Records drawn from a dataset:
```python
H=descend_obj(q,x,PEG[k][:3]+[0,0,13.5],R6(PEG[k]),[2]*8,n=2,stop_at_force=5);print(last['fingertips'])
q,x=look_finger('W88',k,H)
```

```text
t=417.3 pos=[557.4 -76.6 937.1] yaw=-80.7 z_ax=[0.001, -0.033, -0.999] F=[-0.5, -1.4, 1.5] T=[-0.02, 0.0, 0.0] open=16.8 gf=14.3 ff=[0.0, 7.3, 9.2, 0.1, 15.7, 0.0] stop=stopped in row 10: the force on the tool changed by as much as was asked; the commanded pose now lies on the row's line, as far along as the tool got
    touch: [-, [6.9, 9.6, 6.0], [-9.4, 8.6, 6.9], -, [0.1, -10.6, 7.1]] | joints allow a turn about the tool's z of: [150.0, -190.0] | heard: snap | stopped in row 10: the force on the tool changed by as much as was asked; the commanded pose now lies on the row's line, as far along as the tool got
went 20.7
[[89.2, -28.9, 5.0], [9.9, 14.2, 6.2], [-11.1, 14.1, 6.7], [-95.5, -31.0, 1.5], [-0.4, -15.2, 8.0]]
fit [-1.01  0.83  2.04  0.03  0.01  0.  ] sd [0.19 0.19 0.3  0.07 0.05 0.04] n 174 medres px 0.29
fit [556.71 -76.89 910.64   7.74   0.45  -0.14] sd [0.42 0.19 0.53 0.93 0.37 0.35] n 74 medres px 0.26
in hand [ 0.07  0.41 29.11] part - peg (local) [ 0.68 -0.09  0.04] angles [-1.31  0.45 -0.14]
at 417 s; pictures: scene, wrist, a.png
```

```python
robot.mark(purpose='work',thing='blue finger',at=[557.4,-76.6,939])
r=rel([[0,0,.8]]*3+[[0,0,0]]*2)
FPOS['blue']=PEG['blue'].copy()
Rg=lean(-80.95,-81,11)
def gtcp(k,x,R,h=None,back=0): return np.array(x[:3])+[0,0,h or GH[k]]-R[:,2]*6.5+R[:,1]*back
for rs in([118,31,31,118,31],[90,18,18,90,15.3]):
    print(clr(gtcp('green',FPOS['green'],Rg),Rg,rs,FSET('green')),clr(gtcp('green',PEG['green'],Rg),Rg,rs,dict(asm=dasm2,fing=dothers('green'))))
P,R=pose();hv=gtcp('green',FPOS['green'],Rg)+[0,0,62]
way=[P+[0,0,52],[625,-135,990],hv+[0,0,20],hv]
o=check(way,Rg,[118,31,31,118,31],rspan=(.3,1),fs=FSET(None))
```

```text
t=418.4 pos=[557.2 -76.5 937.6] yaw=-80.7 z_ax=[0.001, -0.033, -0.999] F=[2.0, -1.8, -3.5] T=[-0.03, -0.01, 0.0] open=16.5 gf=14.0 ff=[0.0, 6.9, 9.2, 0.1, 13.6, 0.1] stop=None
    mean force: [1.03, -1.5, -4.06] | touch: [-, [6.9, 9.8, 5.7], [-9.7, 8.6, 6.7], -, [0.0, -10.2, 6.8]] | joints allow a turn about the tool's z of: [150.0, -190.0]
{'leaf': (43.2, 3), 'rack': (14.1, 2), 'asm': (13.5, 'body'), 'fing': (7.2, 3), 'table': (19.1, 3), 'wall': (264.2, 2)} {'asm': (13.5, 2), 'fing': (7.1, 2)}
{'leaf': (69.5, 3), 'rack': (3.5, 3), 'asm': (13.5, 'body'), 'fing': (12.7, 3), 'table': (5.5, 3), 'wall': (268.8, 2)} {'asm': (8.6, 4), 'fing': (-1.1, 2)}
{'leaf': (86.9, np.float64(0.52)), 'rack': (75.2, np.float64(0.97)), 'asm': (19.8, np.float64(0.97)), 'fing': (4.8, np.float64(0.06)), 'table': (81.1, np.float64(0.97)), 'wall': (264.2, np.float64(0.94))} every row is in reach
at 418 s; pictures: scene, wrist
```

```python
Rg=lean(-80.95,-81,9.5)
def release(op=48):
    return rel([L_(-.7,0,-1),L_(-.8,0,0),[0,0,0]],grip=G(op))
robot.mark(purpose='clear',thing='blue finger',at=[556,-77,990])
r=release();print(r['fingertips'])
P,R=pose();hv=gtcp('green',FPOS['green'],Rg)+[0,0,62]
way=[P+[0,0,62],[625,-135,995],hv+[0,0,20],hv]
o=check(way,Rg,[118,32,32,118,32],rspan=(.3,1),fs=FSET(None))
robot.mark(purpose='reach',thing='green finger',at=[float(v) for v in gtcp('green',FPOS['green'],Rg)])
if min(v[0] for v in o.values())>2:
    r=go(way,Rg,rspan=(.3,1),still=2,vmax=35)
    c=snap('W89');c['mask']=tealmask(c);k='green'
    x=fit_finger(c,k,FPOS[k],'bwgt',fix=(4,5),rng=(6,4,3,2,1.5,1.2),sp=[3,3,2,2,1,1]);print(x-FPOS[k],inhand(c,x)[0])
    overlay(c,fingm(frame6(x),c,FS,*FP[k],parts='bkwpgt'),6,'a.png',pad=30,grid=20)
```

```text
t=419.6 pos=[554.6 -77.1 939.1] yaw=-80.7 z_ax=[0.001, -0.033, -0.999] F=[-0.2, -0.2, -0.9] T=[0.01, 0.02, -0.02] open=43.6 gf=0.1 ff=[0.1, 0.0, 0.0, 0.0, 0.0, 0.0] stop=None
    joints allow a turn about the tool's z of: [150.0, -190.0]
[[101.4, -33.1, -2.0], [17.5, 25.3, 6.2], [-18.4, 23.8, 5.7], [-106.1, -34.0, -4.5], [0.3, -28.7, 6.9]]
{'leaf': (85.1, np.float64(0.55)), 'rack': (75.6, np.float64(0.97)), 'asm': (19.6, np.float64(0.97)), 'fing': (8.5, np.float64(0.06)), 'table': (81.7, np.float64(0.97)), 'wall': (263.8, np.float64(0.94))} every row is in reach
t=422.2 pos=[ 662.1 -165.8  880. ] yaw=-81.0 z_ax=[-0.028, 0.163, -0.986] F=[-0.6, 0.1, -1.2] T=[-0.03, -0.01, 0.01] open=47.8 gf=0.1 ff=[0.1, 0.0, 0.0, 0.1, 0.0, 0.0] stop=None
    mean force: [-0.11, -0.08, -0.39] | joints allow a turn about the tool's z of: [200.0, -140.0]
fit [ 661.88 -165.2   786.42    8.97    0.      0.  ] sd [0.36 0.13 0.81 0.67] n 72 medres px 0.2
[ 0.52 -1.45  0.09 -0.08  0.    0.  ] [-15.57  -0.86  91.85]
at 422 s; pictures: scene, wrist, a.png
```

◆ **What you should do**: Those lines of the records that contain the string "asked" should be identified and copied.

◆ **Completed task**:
t=417.3 pos=[557.4 -76.6 937.1] yaw=-80.7 z_ax=[0.001, -0.033, -0.999] F=[-0.5, -1.4, 1.5] T=[-0.02, 0.0, 0.0] open=16.8 gf=14.3 ff=[0.0, 7.3, 9.2, 0.1, 15.7, 0.0] stop=stopped in row 10: the force on the tool changed by as much as was asked; the commanded pose now lies on the row's line, as far along as the tool got
    touch: [-, [6.9, 9.6, 6.0], [-9.4, 8.6, 6.9], -, [0.1, -10.6, 7.1]] | joints allow a turn about the tool's z of: [150.0, -190.0] | heard: snap | stopped in row 10: the force on the tool changed by as much as was asked; the commanded pose now lies on the row's line, as far along as the tool got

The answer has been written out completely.